Well, OK then.
I thought this thread was going along fine without me.
What I see in the mobile home business is an interesting cross section of humanity.
I encounter a lot of people who have not been responsible with money and are just trying me out to see if they can somehow get a house trailer off of me.
And I encounter many decent people who have had unfortunate things happen, more often than not medical, that have damaged them financiallly and damaged their credit. Unfortunately, I can’t do much for them other than make suggestions about how to go forward to repair their credit.
And I encounter a lot of responsible people who are just getting started, are ready to own their first home, and have decided a mobile home, sometimes on property their family owns, sometimes on a rented lot in the country or in a mobile home park, is the way they want to go. Plus a fair number of seniors who are downsizing, moving closer to their kids or out to the countryside after selling the house that’s bigger than they need now. And also I encounter established working people who have lived in mobile homes for a long time and are replacing an old one.
I make each home the best I can possibly do within the constraints that will still allow it to sell at a price people can accept. My homes cost typically about half what a new one will cost, and they’re every bit as nice. It’s not unusual for a customer to tell me they went to 30 dealers before they saw my homes and decided to buy from me.
I work on them (Gary, who’s some kind of saint of a handiman does more of the hands on work nowadays while I run the business), not thinking about what it will mean to the people who eventually will live there. Selling one of these is a fairly rare event, so I forget what it’s like each time.

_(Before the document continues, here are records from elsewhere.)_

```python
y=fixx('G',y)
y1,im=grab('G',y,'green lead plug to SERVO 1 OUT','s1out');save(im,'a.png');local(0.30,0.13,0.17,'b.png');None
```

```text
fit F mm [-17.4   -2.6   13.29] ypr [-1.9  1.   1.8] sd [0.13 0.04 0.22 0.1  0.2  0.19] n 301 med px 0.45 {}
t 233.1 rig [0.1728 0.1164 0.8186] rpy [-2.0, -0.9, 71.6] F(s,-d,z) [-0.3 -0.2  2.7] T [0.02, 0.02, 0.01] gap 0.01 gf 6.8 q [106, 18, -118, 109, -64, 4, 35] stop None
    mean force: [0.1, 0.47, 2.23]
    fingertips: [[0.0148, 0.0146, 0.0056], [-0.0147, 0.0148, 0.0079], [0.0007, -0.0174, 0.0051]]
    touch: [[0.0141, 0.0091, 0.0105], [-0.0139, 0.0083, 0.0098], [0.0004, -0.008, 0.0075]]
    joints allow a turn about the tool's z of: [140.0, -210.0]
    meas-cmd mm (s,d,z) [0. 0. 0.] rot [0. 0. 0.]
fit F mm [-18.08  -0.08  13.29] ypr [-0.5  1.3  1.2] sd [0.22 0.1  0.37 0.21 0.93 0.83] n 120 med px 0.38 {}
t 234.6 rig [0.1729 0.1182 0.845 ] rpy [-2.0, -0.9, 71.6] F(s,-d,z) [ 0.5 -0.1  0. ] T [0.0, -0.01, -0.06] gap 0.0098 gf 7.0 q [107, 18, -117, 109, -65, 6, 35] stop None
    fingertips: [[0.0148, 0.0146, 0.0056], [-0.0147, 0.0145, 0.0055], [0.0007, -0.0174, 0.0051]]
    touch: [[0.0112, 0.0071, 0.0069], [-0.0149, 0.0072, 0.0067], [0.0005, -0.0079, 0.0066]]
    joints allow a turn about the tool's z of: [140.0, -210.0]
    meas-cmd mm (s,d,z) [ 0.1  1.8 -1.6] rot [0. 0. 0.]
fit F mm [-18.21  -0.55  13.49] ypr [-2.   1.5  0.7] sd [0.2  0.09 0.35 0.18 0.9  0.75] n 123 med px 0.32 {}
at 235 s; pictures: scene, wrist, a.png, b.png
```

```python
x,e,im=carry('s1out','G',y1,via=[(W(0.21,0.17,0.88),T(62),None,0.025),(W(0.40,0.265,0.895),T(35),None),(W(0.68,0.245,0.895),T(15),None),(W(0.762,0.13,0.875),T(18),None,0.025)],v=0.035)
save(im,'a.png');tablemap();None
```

Then I do sell one, and the buyers remind me what a big thing it is. It’s somebody’s home, and oftentimes, it changes their lives.
This is kind of roundabout, but I guess my point is, when you only see a population of people from a distance, it’s easy to think they’re all alike. But the thing is, people are people, no matter where they are and no matter what broad category of humanity they might happen to fit.
The closer you get, the easier it is to see that there are decent people everywhere, and there are shady people everywhere. It’s got nothing to do with social status or property value, as far as I can tell.
One of the best things I ever heard was from an east Indian traditional physician who said, “My advice to you is, never think of anyone as bigger than you are, and never think of anyone as smaller than you are. Always think of everyone as just the same as you.”
Gary has fostered something like 58 kids. His son will be getting out in about a week after two years in prison for a series of DUI’s. His other son just bought a place in Tennessee where he’s moved from Colorado to take over a management job with a large construction company. Gary doesn’t talk about one any differently than the other. If I can keep things going well enough to support the payroll, his son who is just getting out will be working for me before long, alongside his father while he tries to put his life back together.
I don’t feel qualified to say much about adoption, really. I never thought I would have children at all, and it never would have occurred to me to go into adoption on my own. As it happens with many men, adopting kids was part of the package that came with the relationship with my life’s partner. I accepted that and followed Arleen into it.
I don’t have words for what the experience has been/is like, except to say that in a very real way, each of these seven children has adopted me just as much as I’ve adopted them, and they have done at least as much for me as I could ever possibly do for them.